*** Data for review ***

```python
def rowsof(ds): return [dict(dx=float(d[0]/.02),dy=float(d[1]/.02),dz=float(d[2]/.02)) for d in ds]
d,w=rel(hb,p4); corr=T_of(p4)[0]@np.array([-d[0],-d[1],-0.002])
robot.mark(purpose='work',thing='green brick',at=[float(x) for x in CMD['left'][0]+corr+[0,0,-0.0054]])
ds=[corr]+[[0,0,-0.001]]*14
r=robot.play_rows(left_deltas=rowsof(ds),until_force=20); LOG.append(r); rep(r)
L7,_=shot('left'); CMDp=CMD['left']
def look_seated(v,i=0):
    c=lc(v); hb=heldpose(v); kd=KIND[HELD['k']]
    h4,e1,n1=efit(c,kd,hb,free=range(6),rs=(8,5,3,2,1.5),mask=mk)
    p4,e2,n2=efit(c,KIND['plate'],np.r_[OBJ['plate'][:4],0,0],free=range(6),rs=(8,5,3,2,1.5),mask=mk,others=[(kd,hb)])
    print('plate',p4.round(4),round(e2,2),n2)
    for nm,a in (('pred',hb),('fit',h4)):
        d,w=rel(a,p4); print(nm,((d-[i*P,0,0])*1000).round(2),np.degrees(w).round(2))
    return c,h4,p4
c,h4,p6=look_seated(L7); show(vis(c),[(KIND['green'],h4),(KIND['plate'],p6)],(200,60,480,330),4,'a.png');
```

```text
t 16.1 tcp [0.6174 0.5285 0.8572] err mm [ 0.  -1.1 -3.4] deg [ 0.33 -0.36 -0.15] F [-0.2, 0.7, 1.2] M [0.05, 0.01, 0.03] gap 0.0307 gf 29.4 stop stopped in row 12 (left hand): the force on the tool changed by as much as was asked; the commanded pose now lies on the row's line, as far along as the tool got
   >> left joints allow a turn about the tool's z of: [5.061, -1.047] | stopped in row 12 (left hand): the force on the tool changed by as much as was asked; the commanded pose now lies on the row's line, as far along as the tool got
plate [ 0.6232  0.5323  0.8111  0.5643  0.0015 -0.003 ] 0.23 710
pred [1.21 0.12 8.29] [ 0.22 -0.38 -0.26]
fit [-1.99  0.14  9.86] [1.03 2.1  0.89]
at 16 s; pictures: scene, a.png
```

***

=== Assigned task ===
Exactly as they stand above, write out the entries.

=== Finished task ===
```python
def rowsof(ds): return [dict(dx=float(d[0]/.02),dy=float(d[1]/.02),dz=float(d[2]/.02)) for d in ds]
d,w=rel(hb,p4); corr=T_of(p4)[0]@np.array([-d[0],-d[1],-0.002])
robot.mark(purpose='work',thing='green brick',at=[float(x) for x in CMD['left'][0]+corr+[0,0,-0.0054]])
ds=[corr]+[[0,0,-0.001]]*14
r=robot.play_rows(left_deltas=rowsof(ds),until_force=20); LOG.append(r); rep(r)
L7,_=shot('left'); CMDp=CMD['left']
def look_seated(v,i=0):
    c=lc(v); hb=heldpose(v); kd=KIND[HELD['k']]
    h4,e1,n1=efit(c,kd,hb,free=range(6),rs=(8,5,3,2,1.5),mask=mk)
    p4,e2,n2=efit(c,KIND['plate'],np.r_[OBJ['plate'][:4],0,0],free=range(6),rs=(8,5,3,2,1.5),mask=mk,others=[(kd,hb)])
    print('plate',p4.round(4),round(e2,2),n2)
    for nm,a in (('pred',hb),('fit',h4)):
        d,w=rel(a,p4); print(nm,((d-[i*P,0,0])*1000).round(2),np.degrees(w).round(2))
    return c,h4,p4
c,h4,p6=look_seated(L7); show(vis(c),[(KIND['green'],h4),(KIND['plate'],p6)],(200,60,480,330),4,'a.png');
```

```text
t 16.1 tcp [0.6174 0.5285 0.8572] err mm [ 0.  -1.1 -3.4] deg [ 0.33 -0.36 -0.15] F [-0.2, 0.7, 1.2] M [0.05, 0.01, 0.03] gap 0.0307 gf 29.4 stop stopped in row 12 (left hand): the force on the tool changed by as much as was asked; the commanded pose now lies on the row's line, as far along as the tool got
   >> left joints allow a turn about the tool's z of: [5.061, -1.047] | stopped in row 12 (left hand): the force on the tool changed by as much as was asked; the commanded pose now lies on the row's line, as far along as the tool got
plate [ 0.6232  0.5323  0.8111  0.5643  0.0015 -0.003 ] 0.23 710
pred [1.21 0.12 8.29] [ 0.22 -0.38 -0.26]
fit [-1.99  0.14  9.86] [1.03 2.1  0.89]
at 16 s; pictures: scene, a.png
```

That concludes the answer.